Again, RKFIT requires only $2$ iterations:

[xi,ratfun,misfit,out] = rkfit(F,A,b,init_xi,maxit,tol,'real');
figure(2), hold on
semilogy(misfit,'rs--')
legend('RKFIT (init poles  = inf)','RKFIT (init poles = 0)')

Finally, let's change the initial poles to $-10$ . This turns out to be an unlucky initial guess and RKFIT fails to find a minimizer within $10$ iterations. Note that the matrix $A$ is highly nonnormal and RKFIT is a nonlinear iteration, which will probably make the convergence analysis of this example very involved.

init_xi = -10*ones(1, m);
[xi,ratfun,misfit,out] = rkfit(F,A,b,init_xi,maxit,tol,'real');
semilogy(misfit,'r*--')
legend('RKFIT (init poles = inf)','RKFIT (init poles = 0)',...
       'RKFIT (init poles = -10)')

That's it.
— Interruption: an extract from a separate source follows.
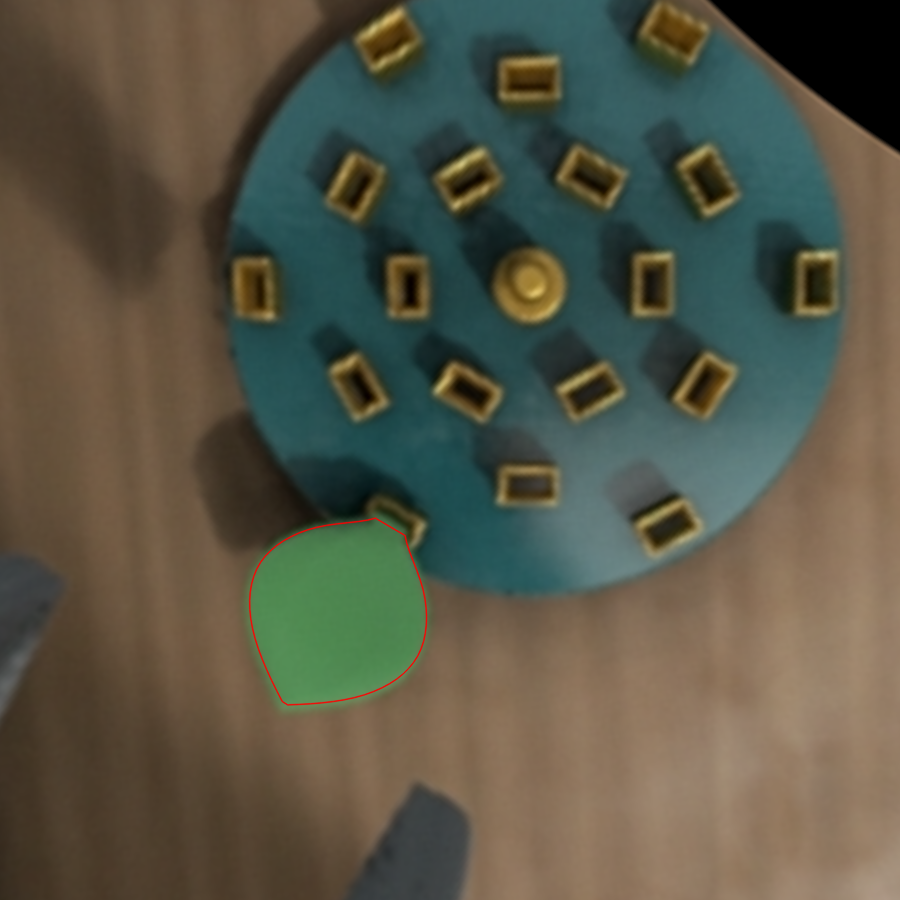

The following creates a thumbnail.

figure(1), plot(NaN)

References

[1] M. Berljafa and S. Güttel. Generalized rational Krylov decompositions with an application to rational approximation, SIAM J. Matrix Anal. Appl., 36(2):894--916, 2015.

[2] M. Berljafa and S. Güttel. The RKFIT algorithm for nonlinear rational approximation, SIAM J. Sci. Comput., 39(5):A2049--A2071, 2017.